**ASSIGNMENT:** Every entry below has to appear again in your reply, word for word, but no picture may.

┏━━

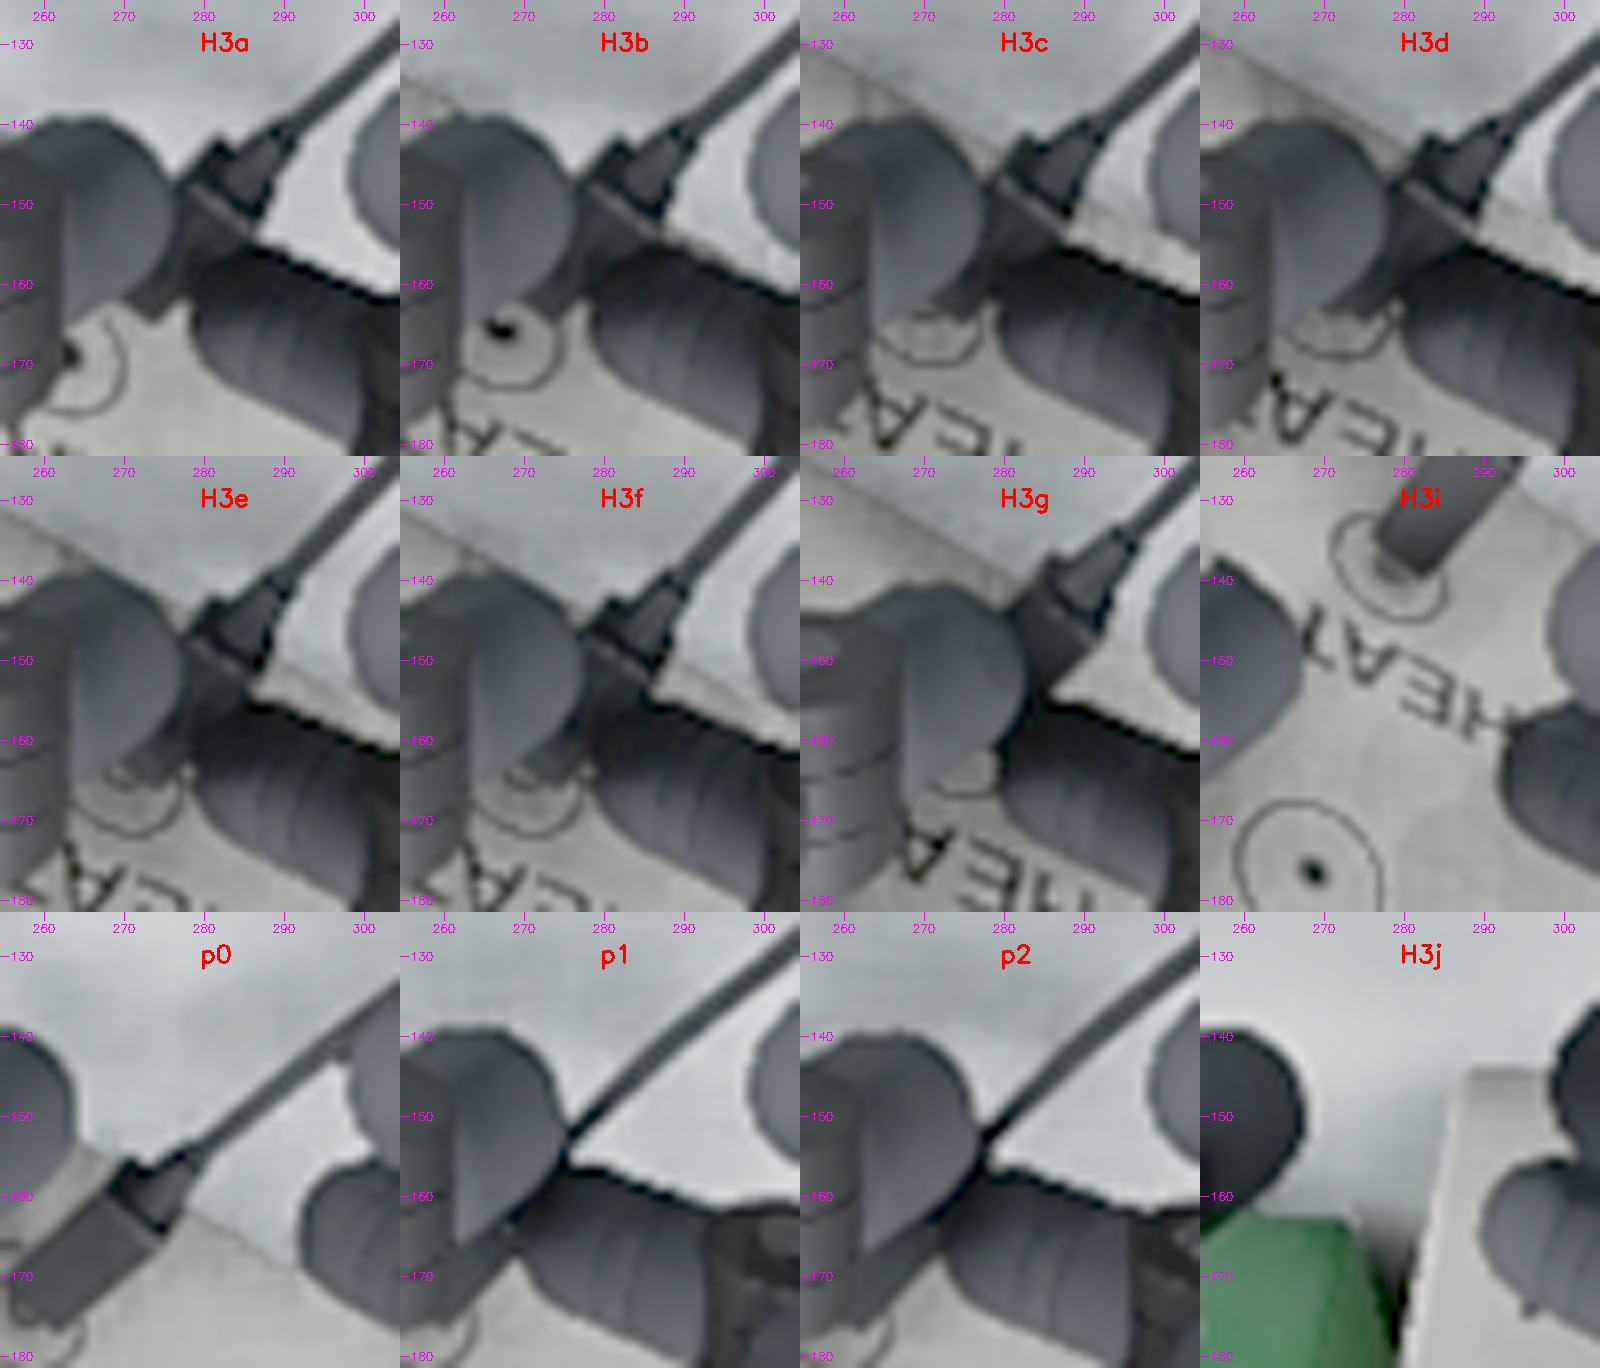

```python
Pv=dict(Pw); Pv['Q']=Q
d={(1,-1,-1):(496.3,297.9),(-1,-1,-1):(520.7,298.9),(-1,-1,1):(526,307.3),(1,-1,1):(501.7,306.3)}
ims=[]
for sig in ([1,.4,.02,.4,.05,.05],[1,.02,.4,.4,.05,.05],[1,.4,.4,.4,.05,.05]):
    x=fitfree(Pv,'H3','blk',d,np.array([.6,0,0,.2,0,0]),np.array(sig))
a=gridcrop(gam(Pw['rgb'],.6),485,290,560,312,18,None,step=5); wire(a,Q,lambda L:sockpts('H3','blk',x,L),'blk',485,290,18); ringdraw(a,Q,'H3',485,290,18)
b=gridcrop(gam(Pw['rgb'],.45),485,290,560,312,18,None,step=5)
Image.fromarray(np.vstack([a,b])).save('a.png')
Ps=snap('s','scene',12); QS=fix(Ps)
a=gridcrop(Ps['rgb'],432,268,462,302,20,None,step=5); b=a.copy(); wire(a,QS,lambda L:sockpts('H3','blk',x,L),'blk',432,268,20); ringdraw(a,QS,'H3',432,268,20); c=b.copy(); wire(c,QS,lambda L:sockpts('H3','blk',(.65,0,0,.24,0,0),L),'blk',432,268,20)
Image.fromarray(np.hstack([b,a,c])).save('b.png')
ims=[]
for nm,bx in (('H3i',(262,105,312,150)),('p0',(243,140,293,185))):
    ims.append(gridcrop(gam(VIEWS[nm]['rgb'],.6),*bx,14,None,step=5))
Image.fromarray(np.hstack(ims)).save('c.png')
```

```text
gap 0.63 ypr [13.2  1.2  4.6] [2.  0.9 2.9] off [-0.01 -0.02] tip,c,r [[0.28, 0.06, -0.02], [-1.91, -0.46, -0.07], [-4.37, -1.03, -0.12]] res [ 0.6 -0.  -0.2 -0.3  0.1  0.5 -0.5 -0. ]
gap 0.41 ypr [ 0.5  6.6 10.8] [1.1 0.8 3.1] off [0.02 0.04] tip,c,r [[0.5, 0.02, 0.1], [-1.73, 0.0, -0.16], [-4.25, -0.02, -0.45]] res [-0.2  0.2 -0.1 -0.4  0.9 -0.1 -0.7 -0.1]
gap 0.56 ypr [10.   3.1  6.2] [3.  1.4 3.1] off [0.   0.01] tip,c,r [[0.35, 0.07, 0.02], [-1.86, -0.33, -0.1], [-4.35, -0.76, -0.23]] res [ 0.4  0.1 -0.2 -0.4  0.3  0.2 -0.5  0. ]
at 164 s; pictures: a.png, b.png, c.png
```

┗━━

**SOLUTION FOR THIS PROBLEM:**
```python
Pv=dict(Pw); Pv['Q']=Q
d={(1,-1,-1):(496.3,297.9),(-1,-1,-1):(520.7,298.9),(-1,-1,1):(526,307.3),(1,-1,1):(501.7,306.3)}
ims=[]
for sig in ([1,.4,.02,.4,.05,.05],[1,.02,.4,.4,.05,.05],[1,.4,.4,.4,.05,.05]):
    x=fitfree(Pv,'H3','blk',d,np.array([.6,0,0,.2,0,0]),np.array(sig))
a=gridcrop(gam(Pw['rgb'],.6),485,290,560,312,18,None,step=5); wire(a,Q,lambda L:sockpts('H3','blk',x,L),'blk',485,290,18); ringdraw(a,Q,'H3',485,290,18)
b=gridcrop(gam(Pw['rgb'],.45),485,290,560,312,18,None,step=5)
Image.fromarray(np.vstack([a,b])).save('a.png')
Ps=snap('s','scene',12); QS=fix(Ps)
a=gridcrop(Ps['rgb'],432,268,462,302,20,None,step=5); b=a.copy(); wire(a,QS,lambda L:sockpts('H3','blk',x,L),'blk',432,268,20); ringdraw(a,QS,'H3',432,268,20); c=b.copy(); wire(c,QS,lambda L:sockpts('H3','blk',(.65,0,0,.24,0,0),L),'blk',432,268,20)
Image.fromarray(np.hstack([b,a,c])).save('b.png')
ims=[]
for nm,bx in (('H3i',(262,105,312,150)),('p0',(243,140,293,185))):
    ims.append(gridcrop(gam(VIEWS[nm]['rgb'],.6),*bx,14,None,step=5))
Image.fromarray(np.hstack(ims)).save('c.png')
```

```text
gap 0.63 ypr [13.2  1.2  4.6] [2.  0.9 2.9] off [-0.01 -0.02] tip,c,r [[0.28, 0.06, -0.02], [-1.91, -0.46, -0.07], [-4.37, -1.03, -0.12]] res [ 0.6 -0.  -0.2 -0.3  0.1  0.5 -0.5 -0. ]
gap 0.41 ypr [ 0.5  6.6 10.8] [1.1 0.8 3.1] off [0.02 0.04] tip,c,r [[0.5, 0.02, 0.1], [-1.73, 0.0, -0.16], [-4.25, -0.02, -0.45]] res [-0.2  0.2 -0.1 -0.4  0.9 -0.1 -0.7 -0.1]
gap 0.56 ypr [10.   3.1  6.2] [3.  1.4 3.1] off [0.   0.01] tip,c,r [[0.35, 0.07, 0.02], [-1.86, -0.33, -0.1], [-4.35, -0.76, -0.23]] res [ 0.4  0.1 -0.2 -0.4  0.3  0.2 -0.5  0. ]
at 164 s; pictures: a.png, b.png, c.png
```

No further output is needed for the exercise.